111 生きる糧
「おはようございまーす。」厨房へ足を踏み入れながら優くんが言った。
たとえ夜でも何度でも、出勤時はこの挨拶だ。
二人で挨拶しながら、昼間でも暗い店の中に、入口の壁にある灯かりと空調のスイッチを
押してから入った。
人けは無い。当然、店長も居ない。
フロアの灯かりも点けて、気になって居る客席のテーブルの上を確認した。
「あれっ?片付け、終わったの?」
店長はゆうべ、片付けは今朝やるつもりの様子で話して居たと思って居たけれど────
「昨日、洗い物だけさせて貰った。でも床とか座席とかフロアの掃除がまだでさ、そうだ、トイレもまだ!」
「そっか、昨日はありがとう。」
俺が掃除道具を取り出して言うと、優くんは、はたきと座敷用の掃除機を引っ張り出して
「ゆうべ楽しかった?」と聞いて来た。
「うん。楽しかった。この齢になって誕生会なんて、得るものないなんてと思ってたけど、お祝い事ってさ、お互い嬉しいものだったんだなって、発見だった。」
「うん、俺も。遼大の誕生会見てそう思った。家族の誕生会やろうって思った。それで俺もやって貰おうって思った。心境変わるかもって。」
「いいね!」
優くんは「座敷の方からフロア掃除するね。」と靴を脱いで座敷席に上がった。
「じゃあ俺は、トイレと店の前、清掃するから。」
分担して掃除を終え、厨房に戻ると、一足先に優くんが業務用炊飯器の前で「うーん、どうしよう」と、スマートフォン片手に悩んで居た。
「どうしたの?」
手を洗いながら聞くと、「ゆうべタイマーセットしたご飯が炊けたんだ、けど・・・・・・」と、考え込んだままの様子の優くんは、冷蔵庫を開け、中を覗き込んだ。

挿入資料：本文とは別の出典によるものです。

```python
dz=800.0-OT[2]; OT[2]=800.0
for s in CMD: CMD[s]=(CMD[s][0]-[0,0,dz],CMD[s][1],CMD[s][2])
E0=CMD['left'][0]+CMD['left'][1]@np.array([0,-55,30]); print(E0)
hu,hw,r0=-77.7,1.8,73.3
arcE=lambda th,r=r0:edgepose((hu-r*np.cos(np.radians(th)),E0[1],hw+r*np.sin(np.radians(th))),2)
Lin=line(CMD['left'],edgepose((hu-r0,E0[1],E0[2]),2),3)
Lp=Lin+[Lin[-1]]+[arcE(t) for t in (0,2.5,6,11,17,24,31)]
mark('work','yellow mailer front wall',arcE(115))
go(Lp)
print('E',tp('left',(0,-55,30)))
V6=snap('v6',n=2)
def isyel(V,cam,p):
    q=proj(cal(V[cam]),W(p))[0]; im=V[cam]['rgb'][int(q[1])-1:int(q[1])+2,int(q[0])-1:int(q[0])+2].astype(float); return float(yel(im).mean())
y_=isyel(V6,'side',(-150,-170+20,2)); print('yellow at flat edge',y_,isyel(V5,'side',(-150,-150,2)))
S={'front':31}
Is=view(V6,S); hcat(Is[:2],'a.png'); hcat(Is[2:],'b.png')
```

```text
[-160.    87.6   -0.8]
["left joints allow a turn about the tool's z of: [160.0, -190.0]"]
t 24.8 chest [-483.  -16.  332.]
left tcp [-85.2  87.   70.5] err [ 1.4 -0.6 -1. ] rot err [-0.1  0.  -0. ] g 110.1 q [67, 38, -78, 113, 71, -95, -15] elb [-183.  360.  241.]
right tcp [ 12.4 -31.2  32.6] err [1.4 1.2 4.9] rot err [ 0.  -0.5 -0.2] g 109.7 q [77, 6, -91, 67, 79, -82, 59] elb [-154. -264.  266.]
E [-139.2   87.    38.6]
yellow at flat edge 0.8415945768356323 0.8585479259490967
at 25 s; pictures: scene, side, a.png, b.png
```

そしてすぐに俺の方を振り返ると「朝ご飯、おかずって何がいいのかな?」と言い出した。
「朝ご飯?これから作るの?」
「昨日、店長に朝ご飯用にお米炊いてって言われて、ついでに冷蔵庫にあるもので適当におかず作ってって頼まれたんだけど、何がいいのか聞くの忘れて・・・・・・連絡して見ようか、でも、ゆうべ遅くまで店に残ってたみたいだから、まだ寝てたら申し訳ないし。」
「朝ご飯って事は、昼前には店に来るつもりなんじゃない?」
俺は炊飯器の蓋を開けた。白い湯気がもうもうと立ち昇り、炊き立てのお米のいい匂いがする。
ご飯の量は五合以上あるように見えた。
「優くん、これ五合くらい?」
「ううん、六合。」
「ということは、一人分じゃ、ないかも?」
「店長ともう一人と、俺と遼大の分だって。」優くんは指折り数えた。
「四人分って事?」
「そう。遼大、何食べたい?」
「んー、この前は店長が鮭茶漬け作ってくれた。お茶じゃなくて、出汁で。」
「何それ美味しそう!俺も食べたい!遼大作ってよ!」
「えー?出汁の味付けは分からないな・・・・・・鮭なら焼けそうだけど。」
「俺、卵焼き作ろうか?甘いの平気?」優くんがエプロンを着けて、腕まくりした。
「甘いの平気。」
「よしっ、決定!やろう!」
朝、店の片付けをしに来ただけなのに、急遽、二人で朝ご飯を作る事になったが、これはこれでワクワクして楽しい。
昔、電車に乗れなくなった大学生の頃は、人付き合いが鬱陶しく感じて居た。
それからは、楽しいとかそういう感覚を忘れてしまって居たから、生きて居ても楽しくない、そんな日々を送って居た。
相談所に通うようになって、優くんという親友も出来て、仲間、家族、今まで考えられなかった皆の気持ちや心が、分かるようになった。
それまでは、見えないから”無いもの”だと思い込んで、孤独に逃げ込んで他人と関わらないように生きて来た。
人と関わると疲れる事もある。弱って居る時は、人を避けるのもいい考えの一つだと思う。
もしもこの世に一人残されたら、一人で生きて居たいとは考えなくなるかもしれない。